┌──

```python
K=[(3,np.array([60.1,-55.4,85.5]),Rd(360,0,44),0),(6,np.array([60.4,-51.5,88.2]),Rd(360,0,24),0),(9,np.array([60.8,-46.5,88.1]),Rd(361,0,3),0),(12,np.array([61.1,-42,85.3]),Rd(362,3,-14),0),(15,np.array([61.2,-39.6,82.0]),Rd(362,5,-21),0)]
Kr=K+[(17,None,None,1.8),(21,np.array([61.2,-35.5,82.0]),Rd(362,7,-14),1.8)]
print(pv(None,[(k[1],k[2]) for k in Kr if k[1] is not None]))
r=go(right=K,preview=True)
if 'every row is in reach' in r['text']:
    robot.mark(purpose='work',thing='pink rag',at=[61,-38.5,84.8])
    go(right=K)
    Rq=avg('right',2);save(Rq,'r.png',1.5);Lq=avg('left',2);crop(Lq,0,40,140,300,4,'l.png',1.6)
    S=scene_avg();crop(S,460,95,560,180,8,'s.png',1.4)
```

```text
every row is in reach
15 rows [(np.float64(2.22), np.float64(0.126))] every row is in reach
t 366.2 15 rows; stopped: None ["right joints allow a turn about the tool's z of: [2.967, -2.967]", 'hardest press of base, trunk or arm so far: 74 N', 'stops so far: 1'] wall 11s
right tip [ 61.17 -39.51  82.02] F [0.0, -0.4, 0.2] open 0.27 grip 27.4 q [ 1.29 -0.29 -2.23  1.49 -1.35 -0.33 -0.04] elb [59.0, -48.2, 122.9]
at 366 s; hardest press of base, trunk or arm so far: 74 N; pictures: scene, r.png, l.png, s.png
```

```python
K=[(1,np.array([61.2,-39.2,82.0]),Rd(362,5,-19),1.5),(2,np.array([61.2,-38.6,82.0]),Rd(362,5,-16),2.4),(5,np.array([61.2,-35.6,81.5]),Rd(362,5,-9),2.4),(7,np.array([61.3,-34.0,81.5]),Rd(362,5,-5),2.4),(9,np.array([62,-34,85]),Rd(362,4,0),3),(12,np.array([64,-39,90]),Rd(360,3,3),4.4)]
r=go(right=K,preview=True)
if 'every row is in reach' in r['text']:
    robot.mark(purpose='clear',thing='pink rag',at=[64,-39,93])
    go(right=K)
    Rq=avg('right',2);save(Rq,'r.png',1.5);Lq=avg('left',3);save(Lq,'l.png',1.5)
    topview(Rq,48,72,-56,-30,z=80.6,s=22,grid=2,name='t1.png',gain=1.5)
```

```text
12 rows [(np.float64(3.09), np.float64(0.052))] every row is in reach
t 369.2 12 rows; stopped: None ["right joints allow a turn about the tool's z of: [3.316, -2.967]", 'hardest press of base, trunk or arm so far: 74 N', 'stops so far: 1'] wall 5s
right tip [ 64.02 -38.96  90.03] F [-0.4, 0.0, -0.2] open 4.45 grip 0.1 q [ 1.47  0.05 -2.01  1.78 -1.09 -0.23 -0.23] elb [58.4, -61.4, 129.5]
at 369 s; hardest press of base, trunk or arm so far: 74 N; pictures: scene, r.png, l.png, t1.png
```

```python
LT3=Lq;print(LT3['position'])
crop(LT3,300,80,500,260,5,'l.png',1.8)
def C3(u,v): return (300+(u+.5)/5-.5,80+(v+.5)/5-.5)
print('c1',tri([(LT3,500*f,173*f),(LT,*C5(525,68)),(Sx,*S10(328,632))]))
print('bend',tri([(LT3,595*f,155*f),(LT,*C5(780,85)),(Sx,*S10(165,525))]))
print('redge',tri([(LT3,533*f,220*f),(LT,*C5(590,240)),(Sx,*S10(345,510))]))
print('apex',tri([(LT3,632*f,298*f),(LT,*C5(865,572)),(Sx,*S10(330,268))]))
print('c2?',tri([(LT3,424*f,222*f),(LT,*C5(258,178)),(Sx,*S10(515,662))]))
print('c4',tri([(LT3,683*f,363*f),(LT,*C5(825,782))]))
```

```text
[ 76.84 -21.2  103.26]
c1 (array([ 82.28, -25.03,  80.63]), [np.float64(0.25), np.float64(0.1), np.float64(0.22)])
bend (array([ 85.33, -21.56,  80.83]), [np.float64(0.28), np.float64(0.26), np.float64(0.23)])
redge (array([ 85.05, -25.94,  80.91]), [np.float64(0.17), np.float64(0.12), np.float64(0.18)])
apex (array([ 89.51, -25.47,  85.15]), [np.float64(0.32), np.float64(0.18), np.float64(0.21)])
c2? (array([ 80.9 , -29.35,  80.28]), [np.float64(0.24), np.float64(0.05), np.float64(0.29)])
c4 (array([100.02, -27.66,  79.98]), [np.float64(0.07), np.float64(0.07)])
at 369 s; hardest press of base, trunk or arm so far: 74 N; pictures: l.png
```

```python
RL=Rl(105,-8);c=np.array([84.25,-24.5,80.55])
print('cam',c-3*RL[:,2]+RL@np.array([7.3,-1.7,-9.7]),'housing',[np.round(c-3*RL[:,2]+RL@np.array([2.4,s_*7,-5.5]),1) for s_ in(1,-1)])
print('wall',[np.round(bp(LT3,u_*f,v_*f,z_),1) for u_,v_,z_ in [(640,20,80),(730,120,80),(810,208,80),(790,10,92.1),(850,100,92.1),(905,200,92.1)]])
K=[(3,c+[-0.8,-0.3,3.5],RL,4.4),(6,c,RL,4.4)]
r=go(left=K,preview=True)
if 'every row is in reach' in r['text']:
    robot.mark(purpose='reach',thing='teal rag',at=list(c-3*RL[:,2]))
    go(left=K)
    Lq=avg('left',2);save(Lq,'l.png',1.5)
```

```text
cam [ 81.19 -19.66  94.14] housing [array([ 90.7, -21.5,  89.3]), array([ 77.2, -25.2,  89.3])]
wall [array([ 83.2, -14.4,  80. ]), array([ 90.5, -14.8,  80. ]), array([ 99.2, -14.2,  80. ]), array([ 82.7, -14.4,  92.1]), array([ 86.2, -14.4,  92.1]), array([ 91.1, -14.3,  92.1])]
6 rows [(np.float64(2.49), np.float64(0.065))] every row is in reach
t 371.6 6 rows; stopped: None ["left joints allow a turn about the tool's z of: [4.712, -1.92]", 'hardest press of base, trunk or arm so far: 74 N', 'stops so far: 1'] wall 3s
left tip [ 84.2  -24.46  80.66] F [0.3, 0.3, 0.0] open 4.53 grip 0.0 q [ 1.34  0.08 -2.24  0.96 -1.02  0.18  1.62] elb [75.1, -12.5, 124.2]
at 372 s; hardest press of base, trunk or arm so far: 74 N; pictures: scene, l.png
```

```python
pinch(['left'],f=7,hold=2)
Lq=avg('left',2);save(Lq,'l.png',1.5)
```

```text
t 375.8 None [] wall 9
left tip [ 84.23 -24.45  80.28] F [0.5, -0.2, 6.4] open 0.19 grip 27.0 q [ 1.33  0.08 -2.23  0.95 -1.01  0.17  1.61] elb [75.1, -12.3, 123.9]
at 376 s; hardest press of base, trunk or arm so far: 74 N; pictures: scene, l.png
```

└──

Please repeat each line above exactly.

```python
K=[(3,np.array([60.1,-55.4,85.5]),Rd(360,0,44),0),(6,np.array([60.4,-51.5,88.2]),Rd(360,0,24),0),(9,np.array([60.8,-46.5,88.1]),Rd(361,0,3),0),(12,np.array([61.1,-42,85.3]),Rd(362,3,-14),0),(15,np.array([61.2,-39.6,82.0]),Rd(362,5,-21),0)]
Kr=K+[(17,None,None,1.8),(21,np.array([61.2,-35.5,82.0]),Rd(362,7,-14),1.8)]
print(pv(None,[(k[1],k[2]) for k in Kr if k[1] is not None]))
r=go(right=K,preview=True)
if 'every row is in reach' in r['text']:
    robot.mark(purpose='work',thing='pink rag',at=[61,-38.5,84.8])
    go(right=K)
    Rq=avg('right',2);save(Rq,'r.png',1.5);Lq=avg('left',2);crop(Lq,0,40,140,300,4,'l.png',1.6)
    S=scene_avg();crop(S,460,95,560,180,8,'s.png',1.4)
```

```text
every row is in reach
15 rows [(np.float64(2.22), np.float64(0.126))] every row is in reach
t 366.2 15 rows; stopped: None ["right joints allow a turn about the tool's z of: [2.967, -2.967]", 'hardest press of base, trunk or arm so far: 74 N', 'stops so far: 1'] wall 11s
right tip [ 61.17 -39.51  82.02] F [0.0, -0.4, 0.2] open 0.27 grip 27.4 q [ 1.29 -0.29 -2.23  1.49 -1.35 -0.33 -0.04] elb [59.0, -48.2, 122.9]
at 366 s; hardest press of base, trunk or arm so far: 74 N; pictures: scene, r.png, l.png, s.png
```

```python
K=[(1,np.array([61.2,-39.2,82.0]),Rd(362,5,-19),1.5),(2,np.array([61.2,-38.6,82.0]),Rd(362,5,-16),2.4),(5,np.array([61.2,-35.6,81.5]),Rd(362,5,-9),2.4),(7,np.array([61.3,-34.0,81.5]),Rd(362,5,-5),2.4),(9,np.array([62,-34,85]),Rd(362,4,0),3),(12,np.array([64,-39,90]),Rd(360,3,3),4.4)]
r=go(right=K,preview=True)
if 'every row is in reach' in r['text']:
    robot.mark(purpose='clear',thing='pink rag',at=[64,-39,93])
    go(right=K)
    Rq=avg('right',2);save(Rq,'r.png',1.5);Lq=avg('left',3);save(Lq,'l.png',1.5)
    topview(Rq,48,72,-56,-30,z=80.6,s=22,grid=2,name='t1.png',gain=1.5)
```

```text
12 rows [(np.float64(3.09), np.float64(0.052))] every row is in reach
t 369.2 12 rows; stopped: None ["right joints allow a turn about the tool's z of: [3.316, -2.967]", 'hardest press of base, trunk or arm so far: 74 N', 'stops so far: 1'] wall 5s
right tip [ 64.02 -38.96  90.03] F [-0.4, 0.0, -0.2] open 4.45 grip 0.1 q [ 1.47  0.05 -2.01  1.78 -1.09 -0.23 -0.23] elb [58.4, -61.4, 129.5]
at 369 s; hardest press of base, trunk or arm so far: 74 N; pictures: scene, r.png, l.png, t1.png
```

```python
LT3=Lq;print(LT3['position'])
crop(LT3,300,80,500,260,5,'l.png',1.8)
def C3(u,v): return (300+(u+.5)/5-.5,80+(v+.5)/5-.5)
print('c1',tri([(LT3,500*f,173*f),(LT,*C5(525,68)),(Sx,*S10(328,632))]))
print('bend',tri([(LT3,595*f,155*f),(LT,*C5(780,85)),(Sx,*S10(165,525))]))
print('redge',tri([(LT3,533*f,220*f),(LT,*C5(590,240)),(Sx,*S10(345,510))]))
print('apex',tri([(LT3,632*f,298*f),(LT,*C5(865,572)),(Sx,*S10(330,268))]))
print('c2?',tri([(LT3,424*f,222*f),(LT,*C5(258,178)),(Sx,*S10(515,662))]))
print('c4',tri([(LT3,683*f,363*f),(LT,*C5(825,782))]))
```

```text
[ 76.84 -21.2  103.26]
c1 (array([ 82.28, -25.03,  80.63]), [np.float64(0.25), np.float64(0.1), np.float64(0.22)])
bend (array([ 85.33, -21.56,  80.83]), [np.float64(0.28), np.float64(0.26), np.float64(0.23)])
redge (array([ 85.05, -25.94,  80.91]), [np.float64(0.17), np.float64(0.12), np.float64(0.18)])
apex (array([ 89.51, -25.47,  85.15]), [np.float64(0.32), np.float64(0.18), np.float64(0.21)])
c2? (array([ 80.9 , -29.35,  80.28]), [np.float64(0.24), np.float64(0.05), np.float64(0.29)])
c4 (array([100.02, -27.66,  79.98]), [np.float64(0.07), np.float64(0.07)])
at 369 s; hardest press of base, trunk or arm so far: 74 N; pictures: l.png
```

```python
RL=Rl(105,-8);c=np.array([84.25,-24.5,80.55])
print('cam',c-3*RL[:,2]+RL@np.array([7.3,-1.7,-9.7]),'housing',[np.round(c-3*RL[:,2]+RL@np.array([2.4,s_*7,-5.5]),1) for s_ in(1,-1)])
print('wall',[np.round(bp(LT3,u_*f,v_*f,z_),1) for u_,v_,z_ in [(640,20,80),(730,120,80),(810,208,80),(790,10,92.1),(850,100,92.1),(905,200,92.1)]])
K=[(3,c+[-0.8,-0.3,3.5],RL,4.4),(6,c,RL,4.4)]
r=go(left=K,preview=True)
if 'every row is in reach' in r['text']:
    robot.mark(purpose='reach',thing='teal rag',at=list(c-3*RL[:,2]))
    go(left=K)
    Lq=avg('left',2);save(Lq,'l.png',1.5)
```

```text
cam [ 81.19 -19.66  94.14] housing [array([ 90.7, -21.5,  89.3]), array([ 77.2, -25.2,  89.3])]
wall [array([ 83.2, -14.4,  80. ]), array([ 90.5, -14.8,  80. ]), array([ 99.2, -14.2,  80. ]), array([ 82.7, -14.4,  92.1]), array([ 86.2, -14.4,  92.1]), array([ 91.1, -14.3,  92.1])]
6 rows [(np.float64(2.49), np.float64(0.065))] every row is in reach
t 371.6 6 rows; stopped: None ["left joints allow a turn about the tool's z of: [4.712, -1.92]", 'hardest press of base, trunk or arm so far: 74 N', 'stops so far: 1'] wall 3s
left tip [ 84.2  -24.46  80.66] F [0.3, 0.3, 0.0] open 4.53 grip 0.0 q [ 1.34  0.08 -2.24  0.96 -1.02  0.18  1.62] elb [75.1, -12.5, 124.2]
at 372 s; hardest press of base, trunk or arm so far: 74 N; pictures: scene, l.png
```

```python
pinch(['left'],f=7,hold=2)
Lq=avg('left',2);save(Lq,'l.png',1.5)
```

```text
t 375.8 None [] wall 9
left tip [ 84.23 -24.45  80.28] F [0.5, -0.2, 6.4] open 0.19 grip 27.0 q [ 1.33  0.08 -2.23  0.95 -1.01  0.17  1.61] elb [75.1, -12.3, 123.9]
at 376 s; hardest press of base, trunk or arm so far: 74 N; pictures: scene, l.png
```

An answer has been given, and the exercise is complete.